El gran violinista mendocino Narciso Benacot, músico de la Filarmónica de Mendoza y un verdadero referente nacional en la interpretación de este instrumento, falleció el lunes a la tarde, a los 66 años.
La comunidad artística acompañó a sus familiares en la despedida de este músico que también compartió sus conocimientos mediante la publicación de libros relacionados con la interpretación del
violín.
Violinista de proyección internacional, Benacot había nacido en Mendoza, donde inició sus estudios musicales a los 5 años. Sus maestros fueron Aquiles Romani, Dourthé Abbe y Enrique Iniesta, y con ellos se recibió en 1967 de profesor de Violín, Teoría y Solfeo, y Dirección Coral. Formó parte de la Orquesta Sinfónica de la Universidad Nacional de Cuyo (UNCuyo) durante 20 años, en el cargo de suplente de concertino, y posteriormente el de concertino durante 15 años, hasta 1985.
Formó parte de la Orquesta de Arcos de Mendoza. A fines de 1967 fue becado por la Fundación Bariloche para realizar un perfeccionamiento en violín y música de cámara, en Roma con Alberto Lysy, y en
Gstaad (Suiza), con Yehudi Menuhin, en los cursos dictados por este para los integrantes de la Camerata Bariloche, que integró y con la que realizó una gira de conciertos por Brasil, Estados Unidos, Francia, Austria, Suiza, e Italia, y hasta llegó a actuar en dúo de violines y orquesta con Alberto Lysy.
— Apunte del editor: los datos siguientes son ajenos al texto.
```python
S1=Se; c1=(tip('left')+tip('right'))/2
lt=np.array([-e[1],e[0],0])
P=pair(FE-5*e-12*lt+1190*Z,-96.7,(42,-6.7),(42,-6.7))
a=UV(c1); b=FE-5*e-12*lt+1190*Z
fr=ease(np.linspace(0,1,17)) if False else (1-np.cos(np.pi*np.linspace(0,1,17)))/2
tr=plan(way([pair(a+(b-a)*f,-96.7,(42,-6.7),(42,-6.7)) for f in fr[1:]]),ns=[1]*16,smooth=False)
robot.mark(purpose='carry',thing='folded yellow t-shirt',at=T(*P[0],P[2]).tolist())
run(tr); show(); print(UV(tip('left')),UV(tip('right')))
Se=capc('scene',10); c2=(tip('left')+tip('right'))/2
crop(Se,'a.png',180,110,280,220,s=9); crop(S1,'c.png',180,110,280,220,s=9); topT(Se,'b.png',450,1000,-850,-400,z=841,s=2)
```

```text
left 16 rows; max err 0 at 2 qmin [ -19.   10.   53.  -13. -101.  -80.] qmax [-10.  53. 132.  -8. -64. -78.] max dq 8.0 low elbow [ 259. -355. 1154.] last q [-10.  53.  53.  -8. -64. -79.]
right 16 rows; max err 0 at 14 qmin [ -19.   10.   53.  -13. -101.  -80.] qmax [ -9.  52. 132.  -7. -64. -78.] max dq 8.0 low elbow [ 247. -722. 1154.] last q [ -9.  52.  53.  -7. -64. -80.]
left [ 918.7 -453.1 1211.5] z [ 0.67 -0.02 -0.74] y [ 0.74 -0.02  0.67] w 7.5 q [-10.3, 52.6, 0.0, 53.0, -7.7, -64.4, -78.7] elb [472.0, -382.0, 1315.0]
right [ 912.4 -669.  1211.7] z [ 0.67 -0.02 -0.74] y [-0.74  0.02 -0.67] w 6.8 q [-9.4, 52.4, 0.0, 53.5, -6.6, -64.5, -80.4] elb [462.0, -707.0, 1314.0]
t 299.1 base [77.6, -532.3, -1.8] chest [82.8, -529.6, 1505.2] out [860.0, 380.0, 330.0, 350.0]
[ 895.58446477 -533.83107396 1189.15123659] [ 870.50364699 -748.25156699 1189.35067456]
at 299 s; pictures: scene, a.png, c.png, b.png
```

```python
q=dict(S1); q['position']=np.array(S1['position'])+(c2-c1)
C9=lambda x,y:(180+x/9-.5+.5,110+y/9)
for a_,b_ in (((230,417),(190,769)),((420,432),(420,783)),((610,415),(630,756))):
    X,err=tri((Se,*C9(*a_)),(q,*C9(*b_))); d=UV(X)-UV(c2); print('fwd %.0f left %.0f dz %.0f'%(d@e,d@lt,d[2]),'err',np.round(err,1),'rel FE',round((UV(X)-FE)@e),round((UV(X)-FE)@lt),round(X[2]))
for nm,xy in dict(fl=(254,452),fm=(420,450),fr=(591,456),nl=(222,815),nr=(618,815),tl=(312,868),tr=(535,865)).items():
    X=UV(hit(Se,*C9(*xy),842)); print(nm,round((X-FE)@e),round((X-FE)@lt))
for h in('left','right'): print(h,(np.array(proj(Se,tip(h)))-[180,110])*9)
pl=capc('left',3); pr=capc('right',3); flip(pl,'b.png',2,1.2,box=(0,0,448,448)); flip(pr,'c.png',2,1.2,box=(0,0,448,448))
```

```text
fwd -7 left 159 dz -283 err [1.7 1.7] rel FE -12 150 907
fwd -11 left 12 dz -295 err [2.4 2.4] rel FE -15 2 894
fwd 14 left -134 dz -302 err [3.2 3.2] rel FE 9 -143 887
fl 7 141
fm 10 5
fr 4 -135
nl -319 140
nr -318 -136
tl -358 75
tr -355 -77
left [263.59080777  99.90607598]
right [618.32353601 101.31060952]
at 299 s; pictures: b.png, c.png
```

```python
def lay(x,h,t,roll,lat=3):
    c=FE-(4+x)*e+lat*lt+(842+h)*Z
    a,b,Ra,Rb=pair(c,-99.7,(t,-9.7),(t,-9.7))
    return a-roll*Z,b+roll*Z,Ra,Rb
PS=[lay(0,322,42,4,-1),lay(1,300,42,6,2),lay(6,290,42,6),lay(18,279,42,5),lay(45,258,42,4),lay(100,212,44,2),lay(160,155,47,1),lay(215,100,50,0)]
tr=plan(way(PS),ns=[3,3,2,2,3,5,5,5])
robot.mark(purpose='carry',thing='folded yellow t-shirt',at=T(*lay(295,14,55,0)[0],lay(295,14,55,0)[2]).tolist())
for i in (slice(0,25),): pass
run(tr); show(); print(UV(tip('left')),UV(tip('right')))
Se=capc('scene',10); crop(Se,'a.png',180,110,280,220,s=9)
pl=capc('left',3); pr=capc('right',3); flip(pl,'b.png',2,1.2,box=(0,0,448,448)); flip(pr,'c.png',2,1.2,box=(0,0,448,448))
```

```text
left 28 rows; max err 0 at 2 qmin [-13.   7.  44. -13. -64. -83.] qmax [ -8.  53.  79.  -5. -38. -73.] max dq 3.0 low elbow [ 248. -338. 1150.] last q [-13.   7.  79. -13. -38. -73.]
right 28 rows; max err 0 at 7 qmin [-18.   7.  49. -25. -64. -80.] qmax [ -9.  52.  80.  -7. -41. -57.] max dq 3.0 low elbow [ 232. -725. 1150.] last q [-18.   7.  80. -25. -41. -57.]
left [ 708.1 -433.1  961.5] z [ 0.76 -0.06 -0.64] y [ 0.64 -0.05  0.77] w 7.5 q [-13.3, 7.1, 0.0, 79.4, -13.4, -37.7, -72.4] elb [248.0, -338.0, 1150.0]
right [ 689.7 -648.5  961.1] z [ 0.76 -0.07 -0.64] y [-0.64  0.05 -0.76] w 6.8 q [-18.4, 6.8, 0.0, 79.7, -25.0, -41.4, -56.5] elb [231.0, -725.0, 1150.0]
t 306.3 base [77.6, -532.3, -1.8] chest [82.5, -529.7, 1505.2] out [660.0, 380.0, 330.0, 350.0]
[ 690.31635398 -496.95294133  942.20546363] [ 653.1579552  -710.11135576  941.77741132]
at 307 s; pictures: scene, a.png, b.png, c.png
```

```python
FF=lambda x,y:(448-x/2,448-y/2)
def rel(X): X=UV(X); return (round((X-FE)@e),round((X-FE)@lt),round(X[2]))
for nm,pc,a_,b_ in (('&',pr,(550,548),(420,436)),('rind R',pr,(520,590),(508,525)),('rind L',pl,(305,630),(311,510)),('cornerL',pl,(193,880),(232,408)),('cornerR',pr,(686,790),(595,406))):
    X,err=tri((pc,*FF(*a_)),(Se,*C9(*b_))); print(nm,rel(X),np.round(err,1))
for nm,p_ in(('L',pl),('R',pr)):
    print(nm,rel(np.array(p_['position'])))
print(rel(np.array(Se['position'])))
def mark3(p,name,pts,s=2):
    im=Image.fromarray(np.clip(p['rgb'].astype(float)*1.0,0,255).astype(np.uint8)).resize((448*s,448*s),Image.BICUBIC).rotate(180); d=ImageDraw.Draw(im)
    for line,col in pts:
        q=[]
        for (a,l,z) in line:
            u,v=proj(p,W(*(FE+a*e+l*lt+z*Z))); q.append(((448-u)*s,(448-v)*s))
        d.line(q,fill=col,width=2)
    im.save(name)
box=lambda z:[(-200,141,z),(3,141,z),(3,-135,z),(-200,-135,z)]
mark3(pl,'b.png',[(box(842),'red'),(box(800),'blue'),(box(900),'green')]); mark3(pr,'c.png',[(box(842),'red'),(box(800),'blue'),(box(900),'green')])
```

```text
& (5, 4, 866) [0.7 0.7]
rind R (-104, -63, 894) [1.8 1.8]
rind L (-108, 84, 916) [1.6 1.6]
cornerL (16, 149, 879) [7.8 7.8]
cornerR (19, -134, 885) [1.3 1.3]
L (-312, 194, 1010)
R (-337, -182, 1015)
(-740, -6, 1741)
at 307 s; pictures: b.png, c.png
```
Al regreso al país, además de desempeñarse como solista de la Orquesta Sinfónica Universitaria, formó parte del Cuarteto de Cuerdas de la UNCuyo durante 16 años.
Como solista actuó en diversas ocasiones bajo la batuta de directores como Jorge Fontenla, Jorge Rotter, Humberto Scarabino y Kart Bertoli, entre otros.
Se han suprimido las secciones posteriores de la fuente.